Now it is time to do damage control.

Your daughter will speak to you again if you can convey that you were concerned and not disappointed in her.

But you are going to have to wrap your head around the facts:
You didn't fail your daughter in some way.
Your daughter isn't failing you.

And until you (over)reacted your daughter must have thought the 2 of you had an amazing relationship to tell you that.

Now your relationship isn't what she thought it was.
Fix it.

(and don't mention the risk to boyfriend's job again.)

Edit to add: Please remember, you are in a power-exchange relationship.
To many people in society at large, that would be more "unconventional" than stripping.




displeased -> RE: Adult entertainment career and effects (8/20/2012 11:52:09 PM)

She has always been up front and honest with me about everything. She called me a few days ago out of the blue and told me she had something to tell me and she knew I would not be happy about it. The never speaking to me again happened today when I tried to have a rational conversation with her and asking if she would meet me for lunch or dinner to discuss it. At this point she said that if I had something to say then to say it on the phone. It was at that point that she said she does not wish to speak to me because I was not being open minded and I'm just not up with modern times and I'm just old.
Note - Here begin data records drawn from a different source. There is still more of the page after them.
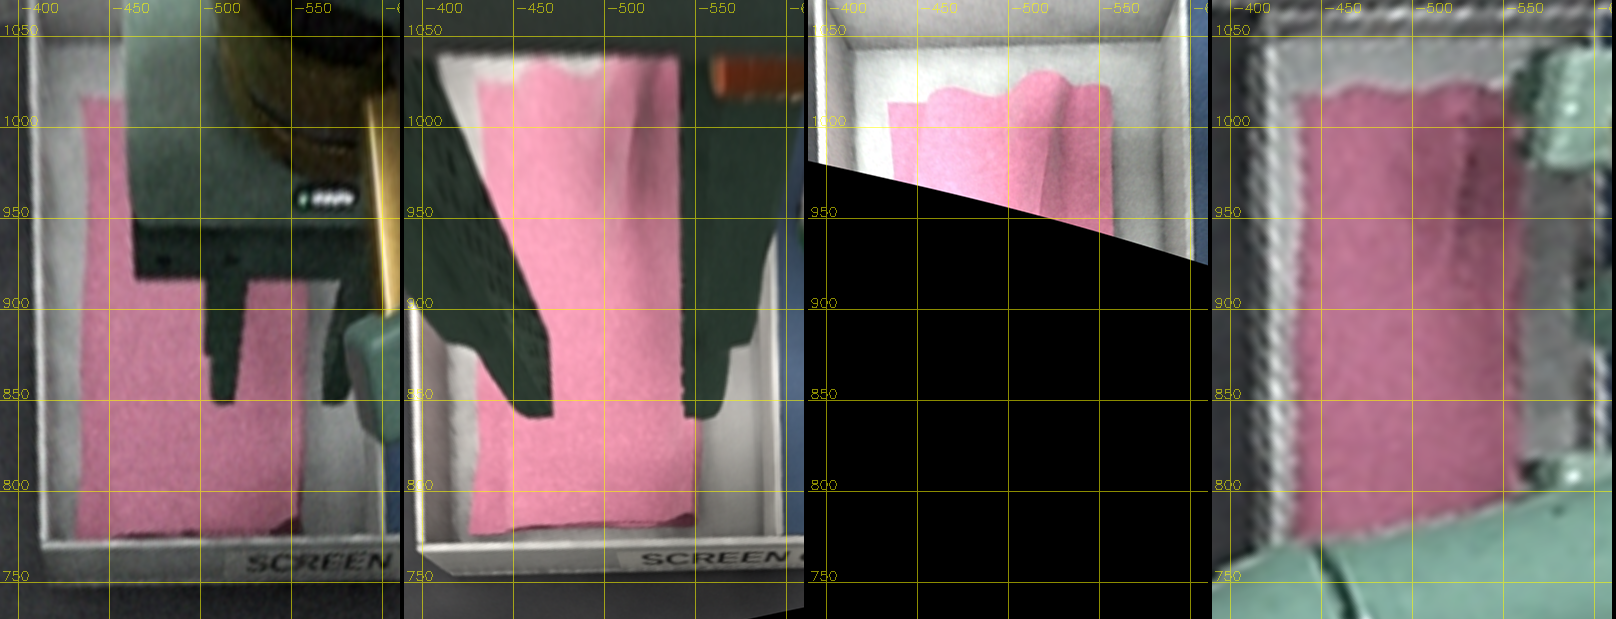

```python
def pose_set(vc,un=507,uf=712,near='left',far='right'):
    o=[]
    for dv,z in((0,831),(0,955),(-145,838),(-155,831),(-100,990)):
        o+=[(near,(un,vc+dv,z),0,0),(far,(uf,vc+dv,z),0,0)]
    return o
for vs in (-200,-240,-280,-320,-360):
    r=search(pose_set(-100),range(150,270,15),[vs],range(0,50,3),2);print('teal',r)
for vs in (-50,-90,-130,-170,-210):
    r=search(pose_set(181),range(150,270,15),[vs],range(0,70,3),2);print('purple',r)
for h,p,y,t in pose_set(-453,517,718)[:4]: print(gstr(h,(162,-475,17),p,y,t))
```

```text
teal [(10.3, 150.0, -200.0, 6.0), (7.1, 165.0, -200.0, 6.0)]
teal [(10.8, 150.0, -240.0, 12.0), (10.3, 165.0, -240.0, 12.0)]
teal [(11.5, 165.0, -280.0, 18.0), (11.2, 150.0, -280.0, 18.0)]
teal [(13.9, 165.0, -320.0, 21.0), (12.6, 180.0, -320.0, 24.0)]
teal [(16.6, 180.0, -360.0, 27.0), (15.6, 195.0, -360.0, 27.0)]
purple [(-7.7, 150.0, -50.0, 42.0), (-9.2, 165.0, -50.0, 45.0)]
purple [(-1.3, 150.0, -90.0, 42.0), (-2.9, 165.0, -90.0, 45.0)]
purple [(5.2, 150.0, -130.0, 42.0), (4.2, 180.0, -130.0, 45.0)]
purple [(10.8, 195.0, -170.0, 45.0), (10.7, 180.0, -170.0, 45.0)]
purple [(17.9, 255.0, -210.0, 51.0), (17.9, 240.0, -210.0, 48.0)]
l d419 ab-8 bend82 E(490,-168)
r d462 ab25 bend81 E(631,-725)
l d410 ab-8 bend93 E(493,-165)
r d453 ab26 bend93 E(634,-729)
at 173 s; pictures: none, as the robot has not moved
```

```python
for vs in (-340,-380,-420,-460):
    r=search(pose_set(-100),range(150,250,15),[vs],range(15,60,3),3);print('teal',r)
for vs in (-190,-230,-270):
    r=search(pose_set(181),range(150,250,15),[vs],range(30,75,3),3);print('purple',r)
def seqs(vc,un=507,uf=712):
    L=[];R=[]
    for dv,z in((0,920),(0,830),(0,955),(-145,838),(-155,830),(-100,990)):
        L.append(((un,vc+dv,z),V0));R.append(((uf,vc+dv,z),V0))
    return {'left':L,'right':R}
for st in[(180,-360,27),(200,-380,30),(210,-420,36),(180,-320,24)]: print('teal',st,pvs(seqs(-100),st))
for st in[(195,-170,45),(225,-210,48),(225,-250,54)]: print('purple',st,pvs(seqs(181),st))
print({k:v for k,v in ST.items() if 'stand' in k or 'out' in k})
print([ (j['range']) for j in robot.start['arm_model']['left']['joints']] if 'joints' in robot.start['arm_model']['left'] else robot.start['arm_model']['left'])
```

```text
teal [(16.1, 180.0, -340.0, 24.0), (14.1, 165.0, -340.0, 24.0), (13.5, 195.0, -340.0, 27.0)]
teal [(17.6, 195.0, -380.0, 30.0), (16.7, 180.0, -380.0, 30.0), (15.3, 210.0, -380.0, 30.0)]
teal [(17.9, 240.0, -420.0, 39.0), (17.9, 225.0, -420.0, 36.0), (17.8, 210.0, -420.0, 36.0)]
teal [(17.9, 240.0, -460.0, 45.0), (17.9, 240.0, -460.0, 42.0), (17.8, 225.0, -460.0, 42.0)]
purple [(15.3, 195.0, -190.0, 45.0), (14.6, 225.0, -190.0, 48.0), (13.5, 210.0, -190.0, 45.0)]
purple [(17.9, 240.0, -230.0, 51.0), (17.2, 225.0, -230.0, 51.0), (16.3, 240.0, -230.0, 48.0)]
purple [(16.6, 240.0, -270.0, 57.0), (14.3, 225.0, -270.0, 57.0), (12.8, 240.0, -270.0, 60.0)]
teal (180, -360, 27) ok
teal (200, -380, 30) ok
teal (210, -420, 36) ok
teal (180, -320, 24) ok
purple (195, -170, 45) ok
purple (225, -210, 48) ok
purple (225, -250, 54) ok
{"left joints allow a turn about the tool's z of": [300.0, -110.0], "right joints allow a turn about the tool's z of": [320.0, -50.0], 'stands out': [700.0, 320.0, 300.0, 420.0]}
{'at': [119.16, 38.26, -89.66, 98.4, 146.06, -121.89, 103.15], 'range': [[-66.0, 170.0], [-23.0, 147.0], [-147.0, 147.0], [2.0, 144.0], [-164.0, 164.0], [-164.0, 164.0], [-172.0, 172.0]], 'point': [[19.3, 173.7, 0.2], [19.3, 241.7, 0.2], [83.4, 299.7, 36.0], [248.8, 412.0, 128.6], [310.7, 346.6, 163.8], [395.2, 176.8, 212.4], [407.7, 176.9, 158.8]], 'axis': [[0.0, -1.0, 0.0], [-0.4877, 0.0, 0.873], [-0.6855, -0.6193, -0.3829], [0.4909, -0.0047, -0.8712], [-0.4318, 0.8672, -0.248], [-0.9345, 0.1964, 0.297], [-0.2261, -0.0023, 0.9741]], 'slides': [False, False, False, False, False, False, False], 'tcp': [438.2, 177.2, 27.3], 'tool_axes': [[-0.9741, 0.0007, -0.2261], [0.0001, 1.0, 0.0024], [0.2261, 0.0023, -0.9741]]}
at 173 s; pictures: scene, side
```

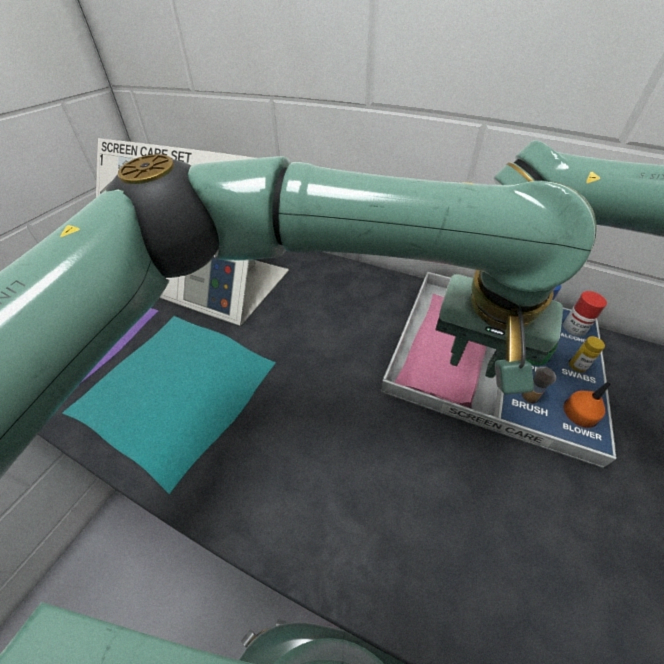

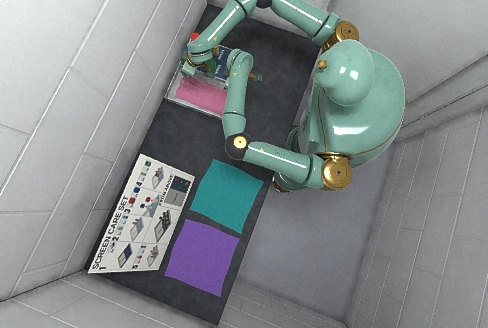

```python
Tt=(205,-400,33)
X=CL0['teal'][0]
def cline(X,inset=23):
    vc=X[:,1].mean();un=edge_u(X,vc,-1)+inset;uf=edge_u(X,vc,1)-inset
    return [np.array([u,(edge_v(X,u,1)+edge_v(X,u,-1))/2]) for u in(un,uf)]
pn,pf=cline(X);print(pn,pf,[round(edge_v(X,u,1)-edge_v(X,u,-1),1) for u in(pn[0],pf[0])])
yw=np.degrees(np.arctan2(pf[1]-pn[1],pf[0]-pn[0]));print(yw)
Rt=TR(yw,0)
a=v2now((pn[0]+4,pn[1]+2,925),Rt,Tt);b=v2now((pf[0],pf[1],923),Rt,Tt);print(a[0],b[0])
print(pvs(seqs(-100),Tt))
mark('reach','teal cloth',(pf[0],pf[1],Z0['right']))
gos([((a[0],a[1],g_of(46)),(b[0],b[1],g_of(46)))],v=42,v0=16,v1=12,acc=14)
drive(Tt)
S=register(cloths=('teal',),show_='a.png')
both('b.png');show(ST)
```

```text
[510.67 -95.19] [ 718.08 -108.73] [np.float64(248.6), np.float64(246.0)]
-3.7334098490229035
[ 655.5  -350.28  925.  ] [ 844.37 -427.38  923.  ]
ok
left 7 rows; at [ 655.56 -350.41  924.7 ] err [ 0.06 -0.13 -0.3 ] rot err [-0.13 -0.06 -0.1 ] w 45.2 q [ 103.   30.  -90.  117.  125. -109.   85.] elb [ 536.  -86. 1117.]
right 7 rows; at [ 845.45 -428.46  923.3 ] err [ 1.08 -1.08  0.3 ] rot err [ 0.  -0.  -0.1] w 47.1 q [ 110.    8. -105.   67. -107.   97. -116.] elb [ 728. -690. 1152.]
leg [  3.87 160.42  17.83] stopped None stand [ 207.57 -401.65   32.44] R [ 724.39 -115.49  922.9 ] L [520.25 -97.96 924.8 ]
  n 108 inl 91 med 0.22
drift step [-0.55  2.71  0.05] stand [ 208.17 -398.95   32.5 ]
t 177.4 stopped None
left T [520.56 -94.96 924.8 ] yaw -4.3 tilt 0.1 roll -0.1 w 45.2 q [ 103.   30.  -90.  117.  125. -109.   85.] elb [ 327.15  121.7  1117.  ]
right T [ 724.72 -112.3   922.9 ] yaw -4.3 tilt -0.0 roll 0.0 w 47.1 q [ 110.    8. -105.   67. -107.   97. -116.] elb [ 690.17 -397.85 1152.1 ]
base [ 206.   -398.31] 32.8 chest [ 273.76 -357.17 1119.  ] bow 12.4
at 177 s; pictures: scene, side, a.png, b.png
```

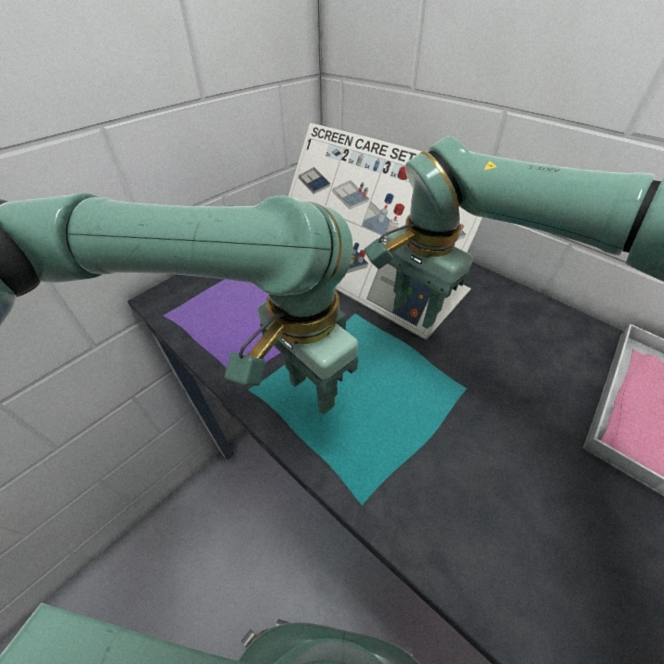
Our relationship has been rocky off and on when she was younger but as an adult we had moved past all of it for the most part and I thought she was moving on with her life in a good way. This was a complete shock and blow to me. It was out of nowhere. I am not involved in her finances in any way so while I can tell her all I want about taxes and such she will just shut me off and tell me it's not my business and to leave her alone.

Yes you are right that there is nothing more I can do except wait it out. It's like watching a train wreck and not being able to do anything about it.




LadyPact -> RE: Adult entertainment career and effects (8/21/2012 12:05:18 AM)

Your profile is not found. Are you her father or her mother?




displeased -> RE: Adult entertainment career and effects (8/21/2012 12:23:09 AM)

I am her mother. I hid my profile because I am not seeking anything here. Just here to lurk for awhile.




RedMagic1 -> RE: Adult entertainment career and effects (8/21/2012 6:28:54 AM)

quote:

ORIGINAL: displeased
I was not being open minded and I'm just not up with modern times and I'm just old.

That seems like an accurate description of the situation to me.

Also, in a previous post, you said that your area is conservative, and such behavior was not accepted. "Not accepted" is not the same as "you're disowned." Farting loudly in a fancy restaurant is not accepted. Telling someone you supposedly love that you never want to see them again, ever, is on a whole other planet. Frankly, your use of the word "conservative" sounds like a code word for phony Christianity: talking big about sins, abominations, and how others are going to hell, but ignoring "Love thy neighbor as thyself" and "Judge not, lest ye be judged."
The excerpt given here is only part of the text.